Ya. Siapa yang nggak tau gimana foie gras dibuat? Para bedebah itu menyiksa angsa-angsa nggak berdosa, memaksa mereka makan dalam jumlah yang nggak berperikebinatangan, mengurung mereka sepanjang waktu di kandang sempit supaya nggak leluasa bergerak, sampai lama-kelamaan tubuh mereka membesar, menggemuk nggak wajar. Hati mereka yang bersalut lemak diambil terus diolah jadi santapan mewah menjijikkan. Emangnya mereka kurang bahan makanan banget apa sampai segitunya nyiksa hewan?

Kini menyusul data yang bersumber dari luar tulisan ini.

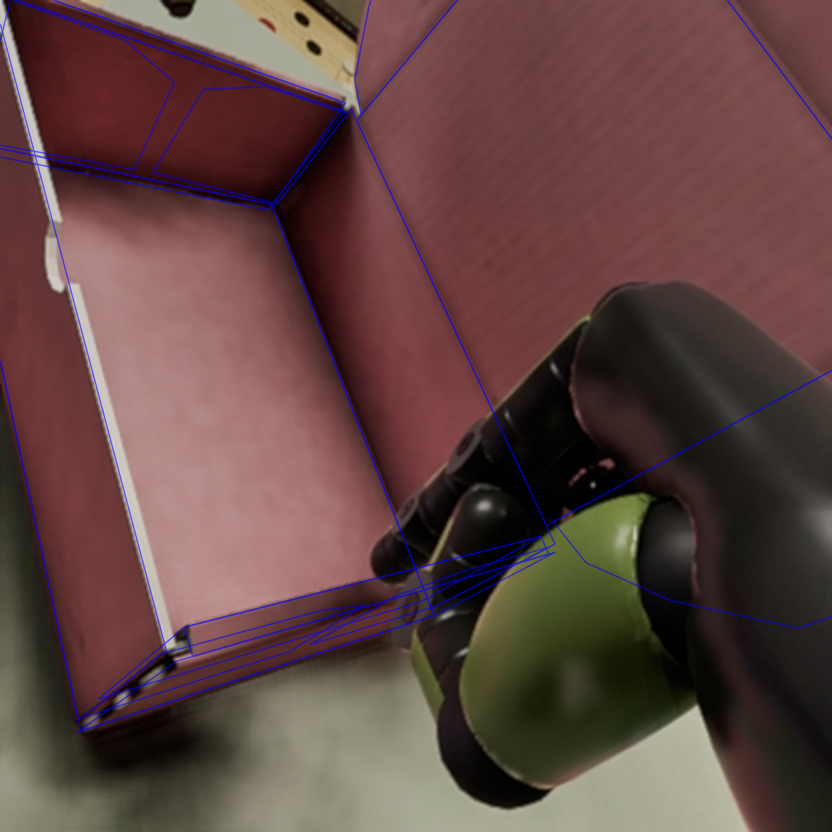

Wajah Mom memerah. Tapi gue tau banget, yang membuatnya begitu bukan karena membayangkan penyiksaan sadis yang menimpa para angsa. Nggak lain nggak bukan ya disebabkan makanan yang lagi gue kunyah. Mom punya kenangan 'manis' dengan ini.
"Itu salad?" Hannah tiba-tiba komen. "Menu baru L'Abeille?" Suaranya terdengar tertarik. Gue menoleh, kasih dia seringai.
"Nope. Ini menu khusus buat aku. Restoran Prancis nggak bikin ini."
Secercah pemahaman terlihat di mukanya yang sebenarnya luar biasa cantik. Tapi sekadar cantik nggak bikin gue berhenti buat cari yang lebih baik.
Dia kelihatan nggak setertarik tadi "Oh, makanan itu."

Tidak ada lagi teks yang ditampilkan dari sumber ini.